Once the numbered chapters begin, the story is told from the first-person perspective, following Christy’s viewpoint throughout the events that follow. The first-person perspective allows Catherine Marshall to develop the novel in ways that echo sub-genres beyond the broad classification of the novel as Christian historical fiction. One such subgenre is that of the missionary memoir. Christy shares many features with the missionary memoir genre, which was riding a new wave of popularity in American Christian circles at the time of its publication. It portrays a mission worker heading into unfamiliar cultural territory and overcoming obstacles, both personal and exterior, to share the love of God with the people of that area. Another sub-genre that Christy echoes is that of the coming-of-age story, by showing a 19-year-old girl essentially becoming a woman by setting out on an independent adventure, proving herself with courage and resilience, and discovering her calling and purpose along the way.

All the book’s themes receive their first major treatment in the opening chapters.

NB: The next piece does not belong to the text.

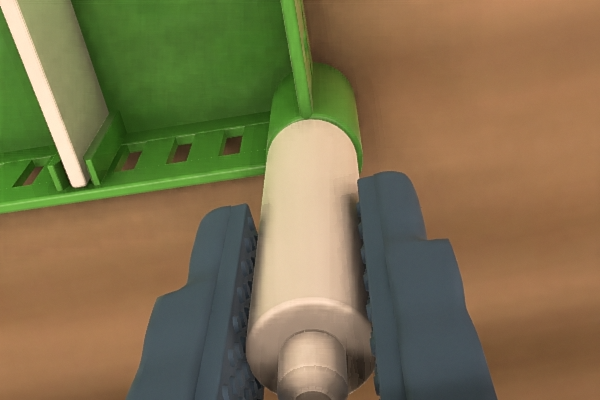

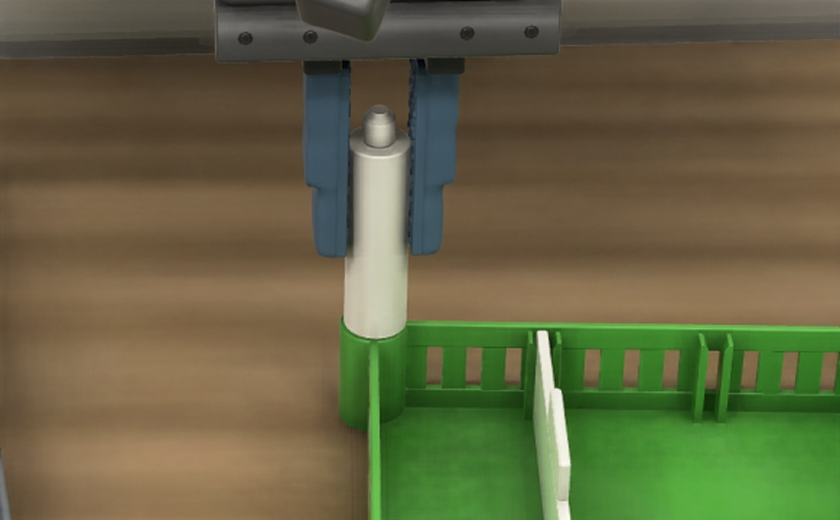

The theme of Toughness and Resilience in the Face of Adversity is especially prominent in Christy’s self-conception at the start of the novel. She wants to prove herself by facing a challenge that some around her doubt she has the capacity for, and she is keenly aware of the doubts that drive her father’s over-protectiveness. This strengthens her resolve to make it to Cutter Gap and take up her position in the mission, even if it means hiking seven miles through the snow to get there.

The theme of Cultural Understanding as a Key to Personal Connection is also prominent in these opening chapters. Christy at first struggles to understand the values and motivations of the people around her—at first glance, they seem to represent a culture locked in the distant past, and it would be tempting to write them off as backward. Instead, she begins to learn from the insights of others around her, especially Miss Alice, and thus to see some of the virtues of the mountain culture. She also discovers a few avenues of connection, like songs, which allow her to connect with her students’ culture, even when she and they know entirely different sets of songs. Even in those circumstances, the discovery of shared values opens a window of perspective on the others’ culture and thus allows for genuine connections to be forged.

A third theme, that of The Role and Status of Women in Mountain Society, is touched on briefly in the opening chapters, though it does not yet take up the central position in the novel that it later will. Upon her arrival in the Cove, when she first enters the Spencer cabin, Christy takes special note of the women. She is struck by the timeless stoicism of their bearing and wonders what the experience of women in that society is like.

Finally, the theme of Faith Amid Suffering and Loss makes a brief initial appearance in Christy’s visits to the McHone cabin after the death of their daughter and to the O’Teale cabin, where she sees the way the horrifying, abusive way the family treats their disabled son. Although such events have not yet caused her to doubt her faith, Christy is already wrestling with how to reconcile such things with the message of an all-powerful God of love.

In addition to the motif of music making an appearance in these sections—as illustrated in Christy’s finding connection with her students using songs—the symbol of cabins and homes is also present. It can be seen most powerfully in the episode of Christy’s visit to the O’Teale cabin, where she is struck by both the squalid conditions and the moral darkness she perceives around her, particularly regarding the harsh treatment of their disabled son. Here, as throughout the novel, the physical characteristics of the cabin reflect the moral and emotional lives of its inhabitants.